On Blithe’s suggestion, I’m watching a documentary called The Great Sperm Race, made by the UK’s Channel 4, showing the journey sperm make through a woman’s uterus to her fallopian tube. It has cast people dressed in white clothing as sperm, dying in vast numbers. From millions of sperm ejaculated, just 20–100 get close enough to the egg to try to fertilise it.
As I watch, I imagine the white-clad actors instead represent the many possible male pills. There have been and still are masses of ideas, far more than I’ve been able to mention. Yet, like the unsuccessful sperm, so many have fallen by the wayside. I think of the contraceptive drug industry’s current status and I can’t help think we have missed its fertile period. If the perfect idea were to fight its way through development today, there’s only a tiny chance that there would be a partner to meet it and eventually produce a fully formed male pill from it.

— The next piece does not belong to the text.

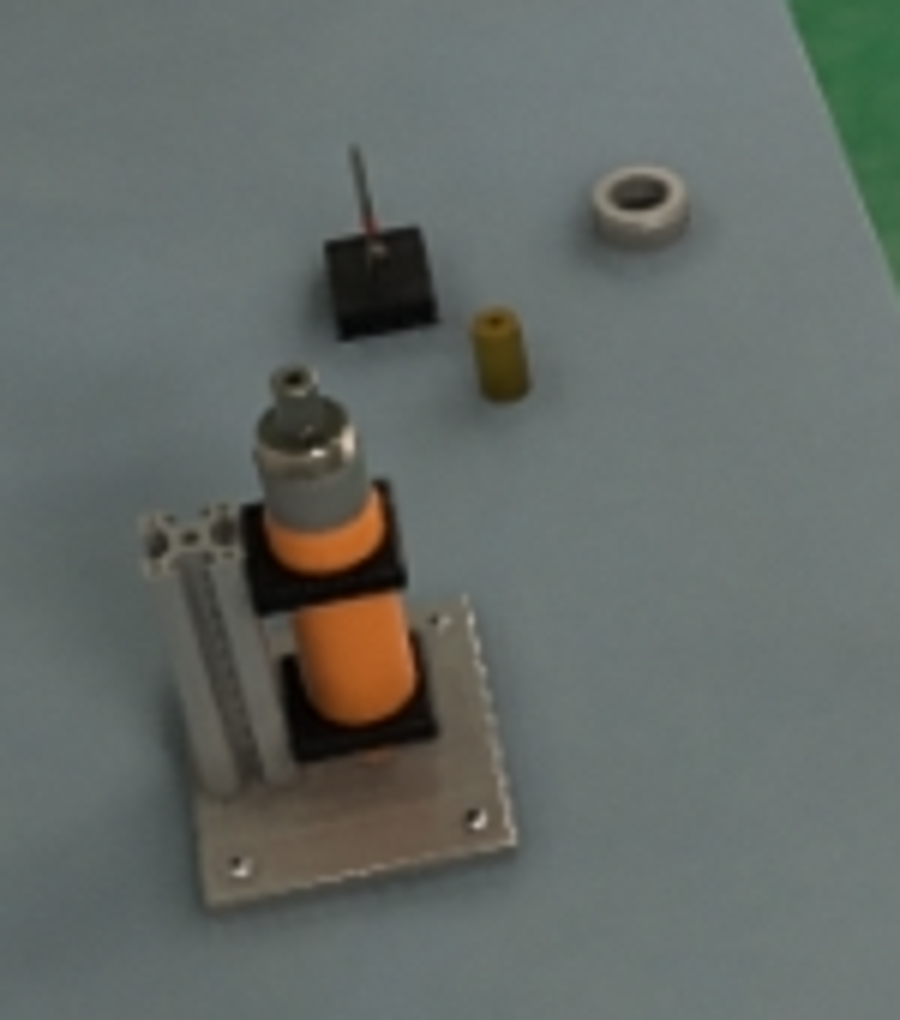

It seems obvious that if a new male contraceptive does make it to maturity, it will come thanks to the efforts of people like Blithe and Lissner. They, as much as anyone, are trying to create environments where the right technology can take seed. Without keen interest from the industry that we have traditionally relied on to supply our contraceptives, that requires enormous effort. Lissner’s energetic exertions to concentrate support from men like Justin Terry, my dad and me could prove critical.
And Lissner is adamant that the ideas that seem to have faltered are not dead, they’re just resting. “We keep collecting new methods and never finish the ones we have,” she fumes. “Pick one and make something! Finish the job!”